“帶手的半身像”速寫 — 多畫速寫5
今天翻出來給大家看的,是38年前畫的一些“帶手的半身像”速寫。
先給大家侃一段故事,介紹一下這些速寫的來由。
1979年,當時正在油畫研究班學習的陳丹青、孫景波和我仨人,應學校(央美)委派,隨同中央慰問團前往廣西邊境,慰問“中越自衛反擊戰”歸來的我軍戰士。
分給我們的具體“政治任務”,是為反擊戰中表現出色的戰士和民兵畫像。
慰問團均住在各縣市招待所,每天有戰士開車將我們送往部隊紮營地。
到了那裏,慰問團中的文工團演員們開始為戰士們演出節目,我們三人則打開當時國內流行的,人民日報大小的綠色帆布大畫夾,開始畫像。依據部隊的安排次序,畫完一個再一個,一個個的輪著畫過來。
對戰士們來講,被安排畫像也是一種榮譽的獎賞。
由於安排畫的人多,畫像的時間不可能太長,記憶中,每個人好像也就是畫個3-40分鍾,中間休息一次。
邊畫邊聊,倒也聽到了不少不見報端的戰場實況和有趣的故事。
留下印象最深的是中間出了一次事故:
那天從營地歸來,大家在車上有說有笑,突然,軍用吉普方向盤失靈,加上雨後路滑,在山邊公路右拐彎時失控,側翻在右側崖坡下的路溝裏了。
當時後座坐了四個人,除我們仨,還有一女文工團員。我坐在右側,所以被壓在了最底下。我上麵是孫景波,他上麵是丹青,然後是那位女團員,我們一一從車中爬了出來。
好在大家都安然無恙,隻有我,肋間被孫景波的胳膊肘隔了一下,略有隱痛,亦無大礙。
當大家往左一看,才感覺後怕,公路左側是河邊好幾來米高的陡坡,要是吉普翻到了左側, 那後果將不堪設想。
最受驚嚇的,其實是哪位開車的小戰士,真要由於這事故,讓“中央慰問團”的成員有了個三長兩短,對他來說,這將會是一什麽後果?大家可以想象。
戰士向領導報告了情況,部隊又派了另一輛車來接我們,見了首長,我們幾個一個勁兒,替小戰士說好話開脫,既然大家都沒事,也就別讓戰士受個大處分了。
我們仨畫的這些速寫,後來搞過一次象征性的匯報展,然後就壓進了箱子底。

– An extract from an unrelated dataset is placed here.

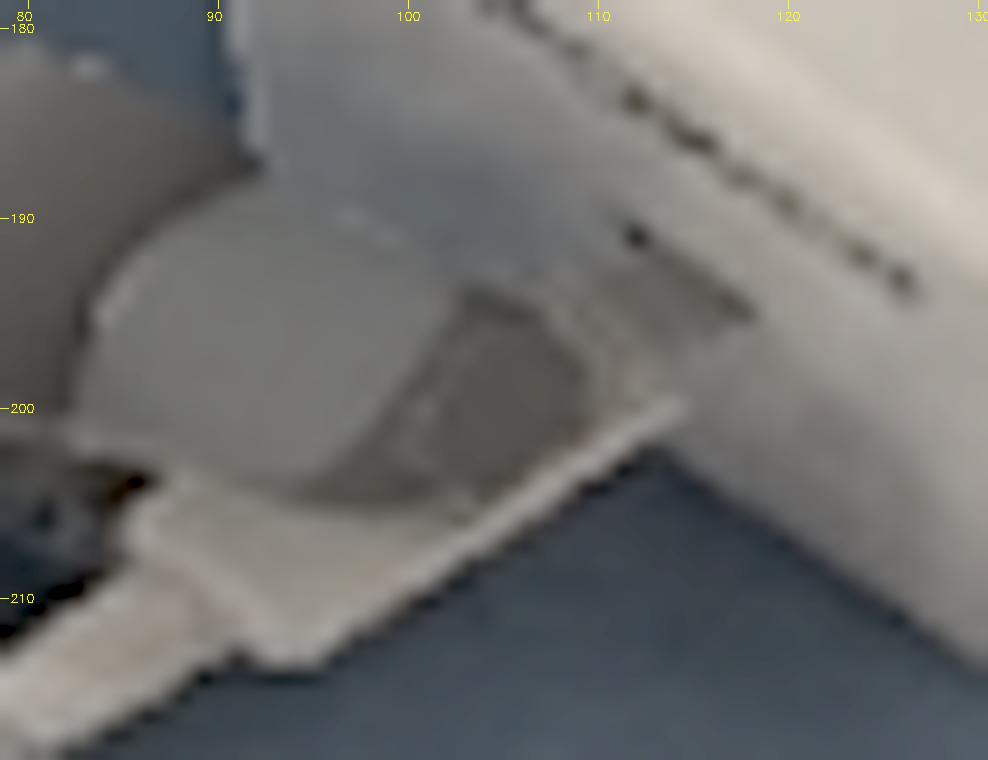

這些速寫由於“目的性”太強,所以對一般藝術愛好者來說,“欣賞價值”可能就差了些。
難得的是這是我們仨人在一起畫的速寫。當我翻出這些速寫時,我就很想把我們仨畫的同一對象的畫,放在一起給大家看,這可能會有點意思。可惜費了半天勁,未能找到。(也不可能興師動眾,為這篇短文讓他倆專程給我發來圖片)
還好,在景波贈我的《速寫集》畫冊中,找到了一幅當時和我畫的同一個民兵的速寫,先貼在這裏:
景波畫
本翁畫
百度的“丹青速寫”圖片中,絕大部分是他的西藏速寫(很顯然人們對那些速寫更有興趣),仔細搜索下來,隻有一張小場麵速寫是屬於這批速寫的,畫的是部隊首長在安慰犧牲戰士父母的場景,我也選了一幅類似的放在這裏。大家可以看到,丹青的速寫有一種特殊的“味道”顯得十分生動,相比之下,我的速寫隻是四平八穩,缺少“感染力”。